Au V° siècle, Saint Marcel, évêque de Die dans la Drôme, revenant d'un pélerinage à Rome, fit étape au monastère de Saint-Maurice, entre Aups et Barjols, où il trouva la mort.
Avec le temps, le monastère fut déserté par ses moines et tomba en ruines. Seul un fidèle religieux resta pour veiller les restes de l'évêque.
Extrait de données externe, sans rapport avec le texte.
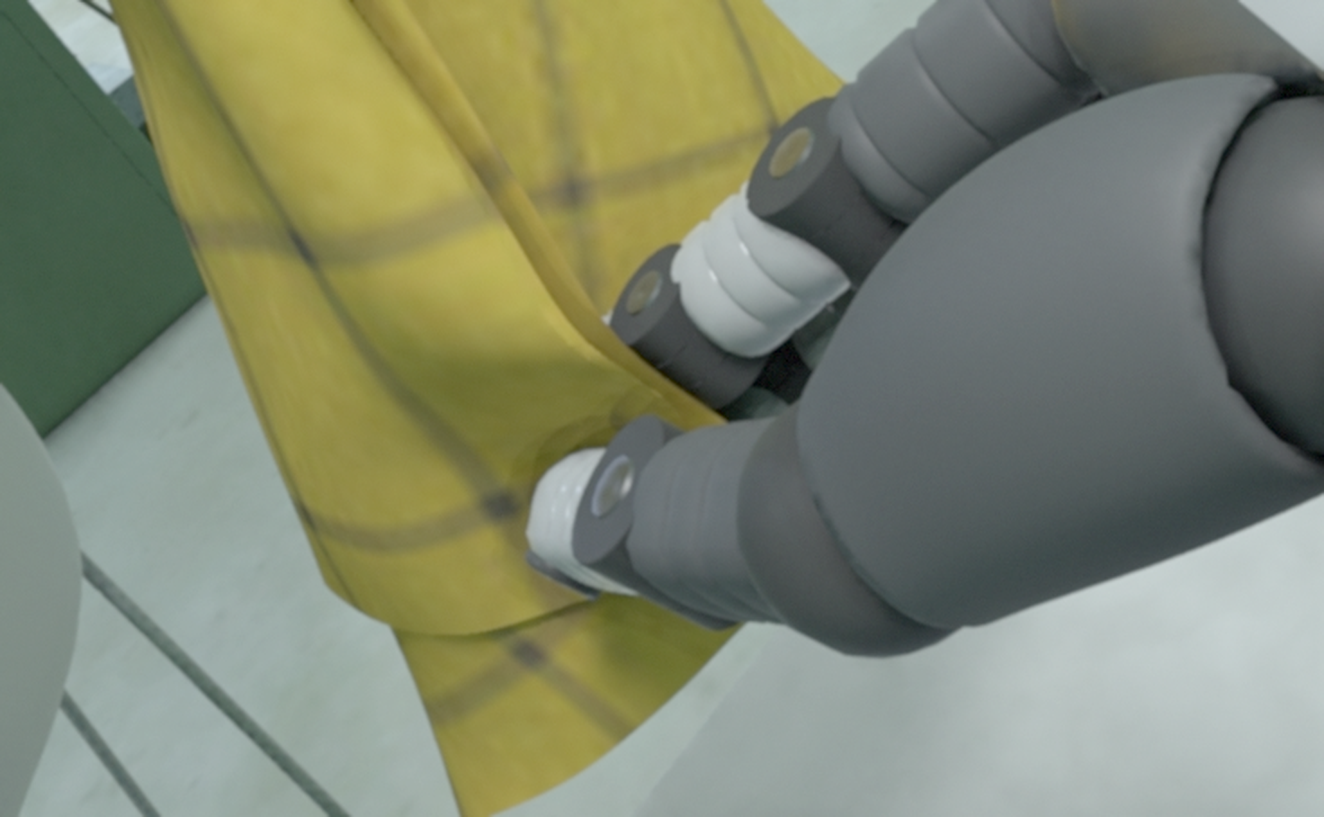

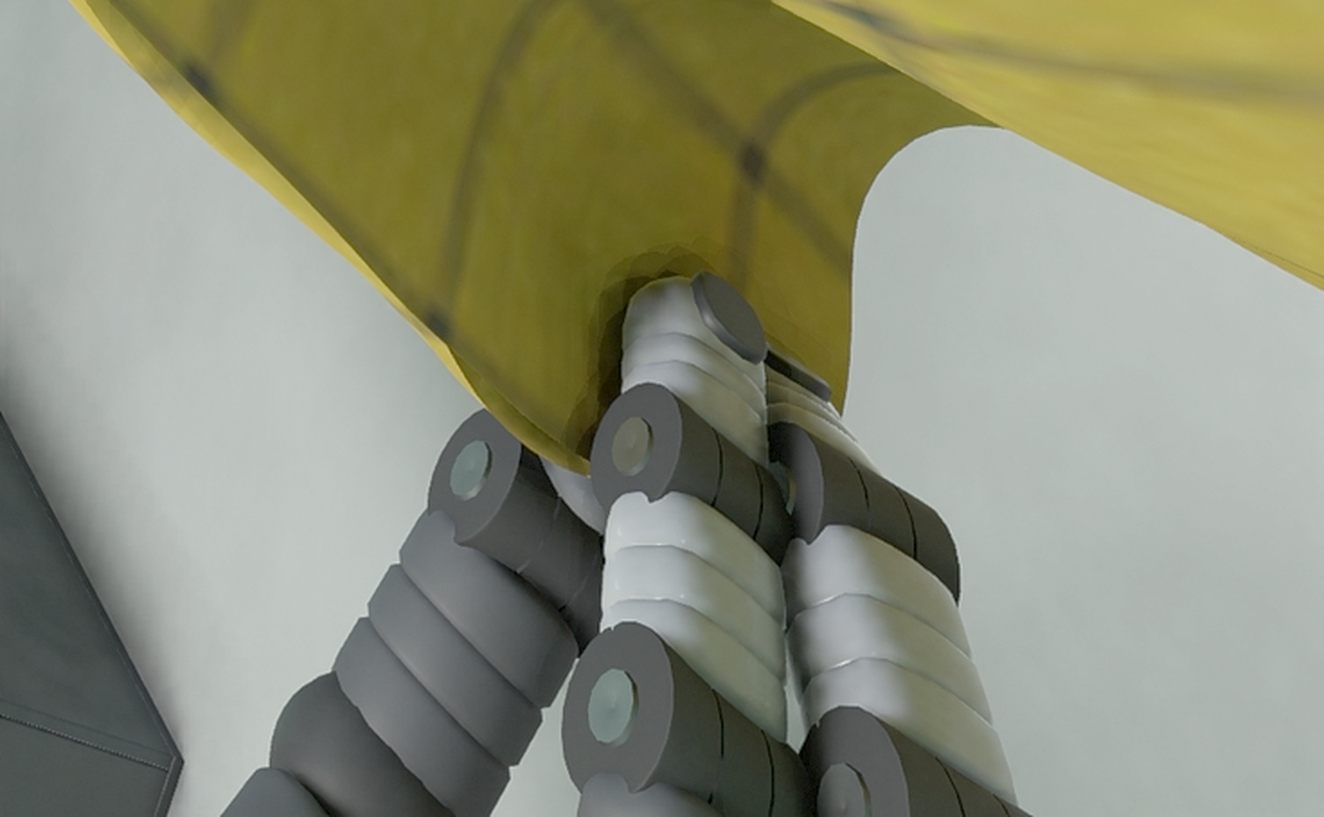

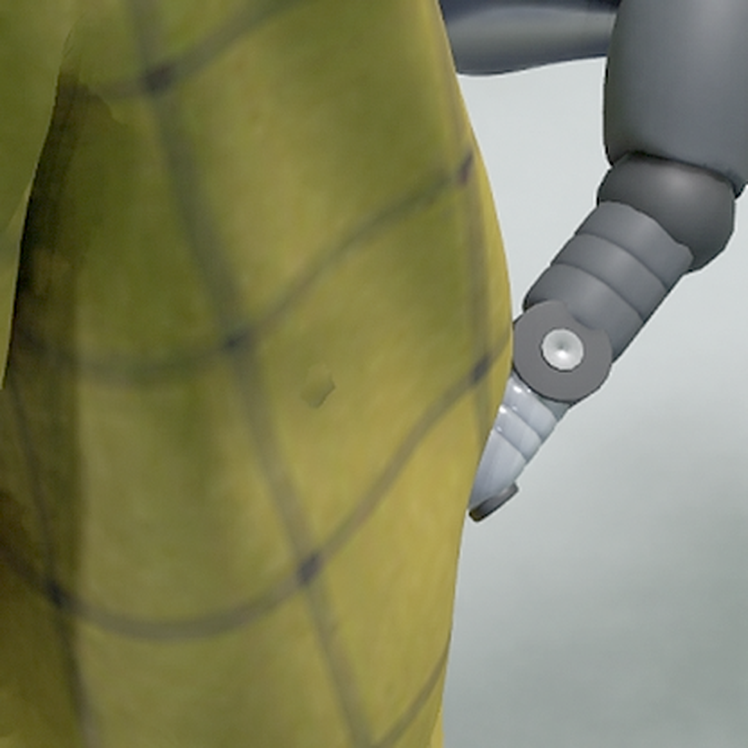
Une nuit, Saint Marcel apparut au gardien solitaire et lui demanda que ses restes fussent transférés dans un lieu "plus religieux". Le gardien fit part de son songe au chapitre de Barjols et à celui d'Aups. Une querelle naquit : Barjols et Aups revendiquant l'honneur de posséder les restes du saint. On décida alors de faire trancher le litige par le Comte de Provence de passage à Brignoles. Celui-ci conseilla aux antagonistes de mesurer la distance qui séparait le monastère de St-Maurice de chaque collégiale. Mais les Barjolais, sur le conseil de leurs amis de Tavernes, appelés depuis ce jour mémorable les «Avocats», s'emparèrent des reliques du Saint et regagnirent Barjols. Cela se passait le 17 janvier 1350.
Or chaque année à cette date un bœuf était sacrifié à Barjols. Cette coutume rappelait la joie des Barjolais lorsque quelques années auparavant, un bœuf les avait sauvés d'une atroce famine. Les tripes fumantes de l'animal, recueillies dans des corbeilles, étaient distribuées, parmi les chants et les danses, à toute la population du village. Au milieu de ce festin bizarre, les ravisseurs des reliques du saint surgirent, ajoutant à la liesse générale. Et c'est tous ensemble qu'ils rejoignirent la Collégiale en de joyeuses farandoles, mélangeant le profane et le sacré. Les Barjolais, ivres de joie, se mirent à sauter dans l'église en chantant : San Macéu, Sant Macèu, li tripeto, li tripeto... La danse des tripettes venait de naître ! Quant au boeuf, il entrait ainsi dans la légende et son sacrifice a tout naturellement été identifié au culte des reliques de Saint Marcel.